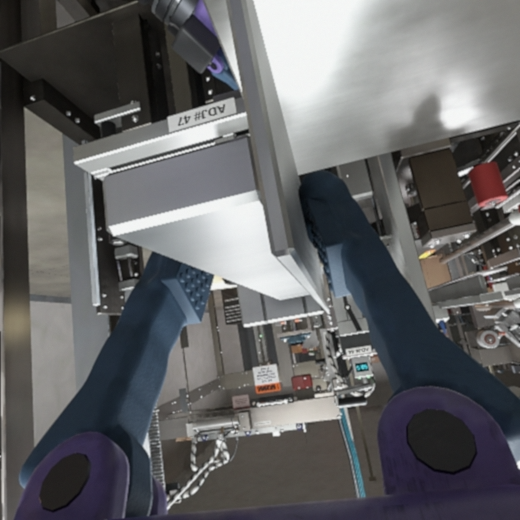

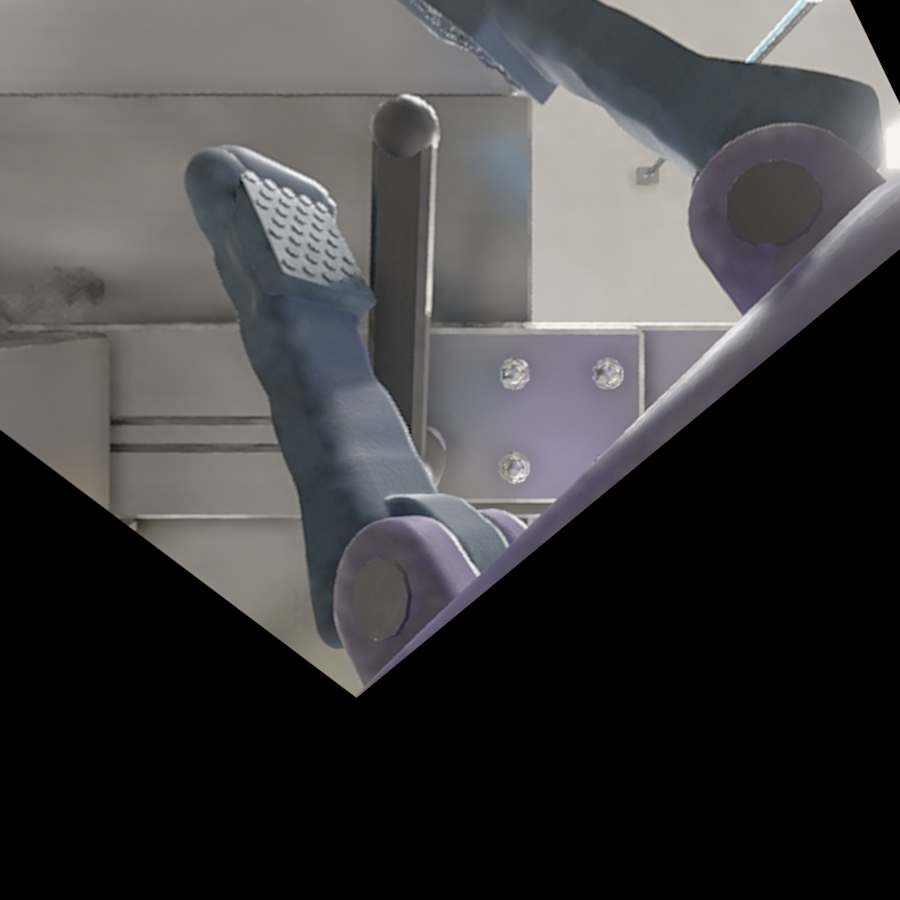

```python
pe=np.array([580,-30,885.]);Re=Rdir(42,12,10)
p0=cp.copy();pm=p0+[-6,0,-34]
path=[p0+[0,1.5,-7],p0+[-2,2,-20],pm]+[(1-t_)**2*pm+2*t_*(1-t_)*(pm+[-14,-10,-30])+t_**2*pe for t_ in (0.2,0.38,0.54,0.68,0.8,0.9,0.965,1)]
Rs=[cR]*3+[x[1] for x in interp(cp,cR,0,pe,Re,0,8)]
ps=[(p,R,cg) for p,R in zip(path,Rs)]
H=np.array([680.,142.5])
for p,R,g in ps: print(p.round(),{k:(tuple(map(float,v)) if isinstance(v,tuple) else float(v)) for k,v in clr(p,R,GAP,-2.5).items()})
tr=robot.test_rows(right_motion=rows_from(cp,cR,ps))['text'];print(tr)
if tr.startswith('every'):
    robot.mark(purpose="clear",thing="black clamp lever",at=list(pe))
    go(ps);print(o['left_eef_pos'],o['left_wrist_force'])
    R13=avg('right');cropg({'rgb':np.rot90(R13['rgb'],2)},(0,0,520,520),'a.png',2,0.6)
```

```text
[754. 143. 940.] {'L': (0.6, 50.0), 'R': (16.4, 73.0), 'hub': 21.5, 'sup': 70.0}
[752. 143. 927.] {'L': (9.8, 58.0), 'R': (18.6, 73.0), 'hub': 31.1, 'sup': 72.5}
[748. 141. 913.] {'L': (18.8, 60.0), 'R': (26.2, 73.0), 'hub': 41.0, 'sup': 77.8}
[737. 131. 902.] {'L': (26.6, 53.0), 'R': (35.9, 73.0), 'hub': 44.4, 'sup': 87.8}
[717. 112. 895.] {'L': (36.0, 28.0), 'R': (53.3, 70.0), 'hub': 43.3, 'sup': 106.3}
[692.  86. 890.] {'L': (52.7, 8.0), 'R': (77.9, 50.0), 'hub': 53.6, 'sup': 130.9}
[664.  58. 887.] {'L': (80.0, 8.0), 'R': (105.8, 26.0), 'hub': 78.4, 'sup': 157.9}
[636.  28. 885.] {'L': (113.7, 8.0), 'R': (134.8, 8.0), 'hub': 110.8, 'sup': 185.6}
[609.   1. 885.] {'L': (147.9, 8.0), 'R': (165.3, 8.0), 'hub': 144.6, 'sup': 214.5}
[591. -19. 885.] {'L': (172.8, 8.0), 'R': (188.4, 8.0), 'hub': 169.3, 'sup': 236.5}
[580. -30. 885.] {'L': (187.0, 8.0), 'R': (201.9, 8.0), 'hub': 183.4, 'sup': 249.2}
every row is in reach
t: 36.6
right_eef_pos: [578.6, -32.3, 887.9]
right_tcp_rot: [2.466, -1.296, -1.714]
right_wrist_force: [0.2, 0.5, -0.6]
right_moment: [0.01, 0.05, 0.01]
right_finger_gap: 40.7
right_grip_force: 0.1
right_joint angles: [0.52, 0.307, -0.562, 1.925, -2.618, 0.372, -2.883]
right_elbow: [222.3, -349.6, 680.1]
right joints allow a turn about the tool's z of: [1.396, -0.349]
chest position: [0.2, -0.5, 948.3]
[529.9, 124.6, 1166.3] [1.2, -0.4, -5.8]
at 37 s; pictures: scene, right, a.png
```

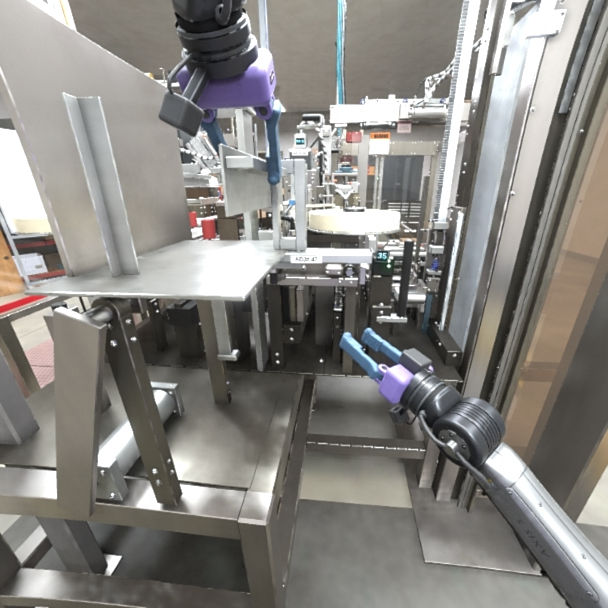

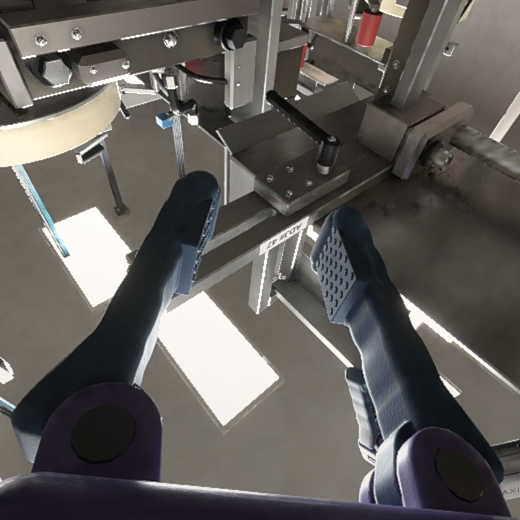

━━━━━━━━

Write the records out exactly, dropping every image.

```python
pe=np.array([580,-30,885.]);Re=Rdir(42,12,10)
p0=cp.copy();pm=p0+[-6,0,-34]
path=[p0+[0,1.5,-7],p0+[-2,2,-20],pm]+[(1-t_)**2*pm+2*t_*(1-t_)*(pm+[-14,-10,-30])+t_**2*pe for t_ in (0.2,0.38,0.54,0.68,0.8,0.9,0.965,1)]
Rs=[cR]*3+[x[1] for x in interp(cp,cR,0,pe,Re,0,8)]
ps=[(p,R,cg) for p,R in zip(path,Rs)]
H=np.array([680.,142.5])
for p,R,g in ps: print(p.round(),{k:(tuple(map(float,v)) if isinstance(v,tuple) else float(v)) for k,v in clr(p,R,GAP,-2.5).items()})
tr=robot.test_rows(right_motion=rows_from(cp,cR,ps))['text'];print(tr)
if tr.startswith('every'):
    robot.mark(purpose="clear",thing="black clamp lever",at=list(pe))
    go(ps);print(o['left_eef_pos'],o['left_wrist_force'])
    R13=avg('right');cropg({'rgb':np.rot90(R13['rgb'],2)},(0,0,520,520),'a.png',2,0.6)
```

```text
[754. 143. 940.] {'L': (0.6, 50.0), 'R': (16.4, 73.0), 'hub': 21.5, 'sup': 70.0}
[752. 143. 927.] {'L': (9.8, 58.0), 'R': (18.6, 73.0), 'hub': 31.1, 'sup': 72.5}
[748. 141. 913.] {'L': (18.8, 60.0), 'R': (26.2, 73.0), 'hub': 41.0, 'sup': 77.8}
[737. 131. 902.] {'L': (26.6, 53.0), 'R': (35.9, 73.0), 'hub': 44.4, 'sup': 87.8}
[717. 112. 895.] {'L': (36.0, 28.0), 'R': (53.3, 70.0), 'hub': 43.3, 'sup': 106.3}
[692.  86. 890.] {'L': (52.7, 8.0), 'R': (77.9, 50.0), 'hub': 53.6, 'sup': 130.9}
[664.  58. 887.] {'L': (80.0, 8.0), 'R': (105.8, 26.0), 'hub': 78.4, 'sup': 157.9}
[636.  28. 885.] {'L': (113.7, 8.0), 'R': (134.8, 8.0), 'hub': 110.8, 'sup': 185.6}
[609.   1. 885.] {'L': (147.9, 8.0), 'R': (165.3, 8.0), 'hub': 144.6, 'sup': 214.5}
[591. -19. 885.] {'L': (172.8, 8.0), 'R': (188.4, 8.0), 'hub': 169.3, 'sup': 236.5}
[580. -30. 885.] {'L': (187.0, 8.0), 'R': (201.9, 8.0), 'hub': 183.4, 'sup': 249.2}
every row is in reach
t: 36.6
right_eef_pos: [578.6, -32.3, 887.9]
right_tcp_rot: [2.466, -1.296, -1.714]
right_wrist_force: [0.2, 0.5, -0.6]
right_moment: [0.01, 0.05, 0.01]
right_finger_gap: 40.7
right_grip_force: 0.1
right_joint angles: [0.52, 0.307, -0.562, 1.925, -2.618, 0.372, -2.883]
right_elbow: [222.3, -349.6, 680.1]
right joints allow a turn about the tool's z of: [1.396, -0.349]
chest position: [0.2, -0.5, 948.3]
[529.9, 124.6, 1166.3] [1.2, -0.4, -5.8]
at 37 s; pictures: scene, right, a.png
```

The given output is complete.